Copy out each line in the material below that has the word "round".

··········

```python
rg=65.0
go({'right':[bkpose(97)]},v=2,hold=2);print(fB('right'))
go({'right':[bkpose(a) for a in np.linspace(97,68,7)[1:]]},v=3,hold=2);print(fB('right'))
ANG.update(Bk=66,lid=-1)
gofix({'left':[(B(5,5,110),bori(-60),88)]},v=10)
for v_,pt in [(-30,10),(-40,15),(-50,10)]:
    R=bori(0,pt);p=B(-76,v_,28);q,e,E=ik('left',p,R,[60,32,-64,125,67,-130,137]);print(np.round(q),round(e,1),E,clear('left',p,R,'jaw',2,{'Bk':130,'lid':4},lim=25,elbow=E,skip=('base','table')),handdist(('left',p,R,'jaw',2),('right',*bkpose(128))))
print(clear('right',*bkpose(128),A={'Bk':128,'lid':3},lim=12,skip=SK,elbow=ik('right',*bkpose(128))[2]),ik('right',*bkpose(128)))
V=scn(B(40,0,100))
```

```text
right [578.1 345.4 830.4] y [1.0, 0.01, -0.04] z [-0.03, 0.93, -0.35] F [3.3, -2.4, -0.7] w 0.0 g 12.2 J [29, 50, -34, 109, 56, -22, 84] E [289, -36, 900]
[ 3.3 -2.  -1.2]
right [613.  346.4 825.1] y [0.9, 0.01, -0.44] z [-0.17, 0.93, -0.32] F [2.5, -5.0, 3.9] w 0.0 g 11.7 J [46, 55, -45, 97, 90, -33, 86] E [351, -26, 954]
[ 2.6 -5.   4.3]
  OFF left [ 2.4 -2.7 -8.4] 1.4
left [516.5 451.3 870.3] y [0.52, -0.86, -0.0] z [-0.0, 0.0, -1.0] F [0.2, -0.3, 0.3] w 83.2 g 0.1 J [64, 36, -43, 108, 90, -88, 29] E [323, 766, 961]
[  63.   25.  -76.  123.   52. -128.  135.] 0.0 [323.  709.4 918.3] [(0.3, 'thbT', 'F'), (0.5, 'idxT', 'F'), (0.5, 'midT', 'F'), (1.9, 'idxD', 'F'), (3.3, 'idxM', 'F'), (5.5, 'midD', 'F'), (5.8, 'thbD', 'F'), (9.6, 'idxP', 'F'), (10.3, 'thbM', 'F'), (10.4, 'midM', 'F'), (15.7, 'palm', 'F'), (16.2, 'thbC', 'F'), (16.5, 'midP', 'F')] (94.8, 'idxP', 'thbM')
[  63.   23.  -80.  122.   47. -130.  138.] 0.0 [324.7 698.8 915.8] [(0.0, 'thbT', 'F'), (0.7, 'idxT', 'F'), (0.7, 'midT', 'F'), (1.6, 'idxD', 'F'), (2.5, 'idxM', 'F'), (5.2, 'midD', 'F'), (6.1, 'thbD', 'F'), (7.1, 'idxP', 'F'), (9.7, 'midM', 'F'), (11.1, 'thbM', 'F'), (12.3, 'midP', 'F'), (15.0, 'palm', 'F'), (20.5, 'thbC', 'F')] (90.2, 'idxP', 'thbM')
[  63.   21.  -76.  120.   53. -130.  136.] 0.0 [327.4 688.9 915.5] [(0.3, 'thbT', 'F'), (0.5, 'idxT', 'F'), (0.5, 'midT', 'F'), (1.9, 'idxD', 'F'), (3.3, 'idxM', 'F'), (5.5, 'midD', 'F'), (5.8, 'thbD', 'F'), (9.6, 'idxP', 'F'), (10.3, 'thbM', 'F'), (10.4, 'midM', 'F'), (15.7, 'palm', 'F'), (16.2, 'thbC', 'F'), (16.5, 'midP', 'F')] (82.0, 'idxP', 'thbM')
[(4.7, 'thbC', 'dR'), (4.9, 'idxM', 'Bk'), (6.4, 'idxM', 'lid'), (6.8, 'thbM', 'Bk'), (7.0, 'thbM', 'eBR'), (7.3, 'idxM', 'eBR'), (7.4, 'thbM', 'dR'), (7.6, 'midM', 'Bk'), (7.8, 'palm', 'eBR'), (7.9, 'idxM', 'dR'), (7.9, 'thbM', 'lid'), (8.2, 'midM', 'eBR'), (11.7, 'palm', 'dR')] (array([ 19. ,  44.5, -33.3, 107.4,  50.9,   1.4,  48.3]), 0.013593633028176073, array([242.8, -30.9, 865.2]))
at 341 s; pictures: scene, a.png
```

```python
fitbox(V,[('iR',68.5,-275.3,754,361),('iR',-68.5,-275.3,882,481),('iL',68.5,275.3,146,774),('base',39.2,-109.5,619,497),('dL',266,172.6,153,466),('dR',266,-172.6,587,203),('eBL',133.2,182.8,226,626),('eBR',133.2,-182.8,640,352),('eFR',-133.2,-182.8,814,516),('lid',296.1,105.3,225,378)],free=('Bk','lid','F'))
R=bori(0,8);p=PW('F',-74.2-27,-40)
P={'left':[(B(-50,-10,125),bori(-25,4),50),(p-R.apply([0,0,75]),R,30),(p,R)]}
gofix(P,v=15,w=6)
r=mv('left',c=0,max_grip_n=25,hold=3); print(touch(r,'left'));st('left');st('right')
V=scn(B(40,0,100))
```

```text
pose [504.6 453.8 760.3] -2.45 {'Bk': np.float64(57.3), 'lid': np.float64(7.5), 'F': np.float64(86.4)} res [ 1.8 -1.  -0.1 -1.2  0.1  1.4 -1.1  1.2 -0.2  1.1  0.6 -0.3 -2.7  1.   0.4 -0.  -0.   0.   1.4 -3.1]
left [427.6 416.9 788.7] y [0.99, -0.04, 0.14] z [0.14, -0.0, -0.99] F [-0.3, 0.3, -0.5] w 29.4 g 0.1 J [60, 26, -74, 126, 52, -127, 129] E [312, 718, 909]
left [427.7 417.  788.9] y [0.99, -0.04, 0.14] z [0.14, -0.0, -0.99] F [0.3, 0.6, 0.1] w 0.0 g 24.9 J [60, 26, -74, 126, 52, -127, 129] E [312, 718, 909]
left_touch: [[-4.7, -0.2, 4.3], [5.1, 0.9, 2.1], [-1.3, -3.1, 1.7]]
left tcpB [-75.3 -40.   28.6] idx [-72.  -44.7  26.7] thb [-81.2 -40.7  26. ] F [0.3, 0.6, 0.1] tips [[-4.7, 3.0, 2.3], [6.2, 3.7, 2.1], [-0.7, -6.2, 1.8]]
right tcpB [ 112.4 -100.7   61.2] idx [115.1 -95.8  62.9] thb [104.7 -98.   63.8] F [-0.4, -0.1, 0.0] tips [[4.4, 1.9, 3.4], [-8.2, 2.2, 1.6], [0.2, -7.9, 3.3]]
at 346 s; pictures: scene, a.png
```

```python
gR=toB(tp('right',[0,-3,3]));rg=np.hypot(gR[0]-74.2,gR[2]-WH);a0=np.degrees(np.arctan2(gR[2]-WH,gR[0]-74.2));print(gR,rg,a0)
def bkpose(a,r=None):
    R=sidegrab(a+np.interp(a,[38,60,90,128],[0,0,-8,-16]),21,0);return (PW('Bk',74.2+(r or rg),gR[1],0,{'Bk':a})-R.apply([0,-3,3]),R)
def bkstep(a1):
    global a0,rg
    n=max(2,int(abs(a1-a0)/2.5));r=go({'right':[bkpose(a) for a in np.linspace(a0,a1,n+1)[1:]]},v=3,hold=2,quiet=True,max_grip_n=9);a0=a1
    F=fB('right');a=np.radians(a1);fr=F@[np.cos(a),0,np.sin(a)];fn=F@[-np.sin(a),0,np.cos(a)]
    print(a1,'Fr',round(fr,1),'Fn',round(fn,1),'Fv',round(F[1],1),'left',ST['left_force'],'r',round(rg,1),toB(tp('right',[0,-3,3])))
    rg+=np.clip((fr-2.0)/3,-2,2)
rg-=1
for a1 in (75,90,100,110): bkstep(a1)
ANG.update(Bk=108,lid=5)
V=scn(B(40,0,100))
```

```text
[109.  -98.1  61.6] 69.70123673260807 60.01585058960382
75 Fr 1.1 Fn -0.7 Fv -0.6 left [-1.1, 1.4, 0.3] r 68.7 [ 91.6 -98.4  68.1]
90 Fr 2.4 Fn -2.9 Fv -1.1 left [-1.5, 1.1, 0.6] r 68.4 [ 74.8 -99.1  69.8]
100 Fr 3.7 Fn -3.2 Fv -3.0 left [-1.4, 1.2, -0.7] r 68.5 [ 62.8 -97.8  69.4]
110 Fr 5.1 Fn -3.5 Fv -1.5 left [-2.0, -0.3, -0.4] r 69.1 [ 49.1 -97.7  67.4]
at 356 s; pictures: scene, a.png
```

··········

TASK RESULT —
    R=bori(0,pt);p=B(-76,v_,28);q,e,E=ik('left',p,R,[60,32,-64,125,67,-130,137]);print(np.round(q),round(e,1),E,clear('left',p,R,'jaw',2,{'Bk':130,'lid':4},lim=25,elbow=E,skip=('base','table')),handdist(('left',p,R,'jaw',2),('right',*bkpose(128))))
    print(a1,'Fr',round(fr,1),'Fn',round(fn,1),'Fv',round(F[1],1),'left',ST['left_force'],'r',round(rg,1),toB(tp('right',[0,-3,3])))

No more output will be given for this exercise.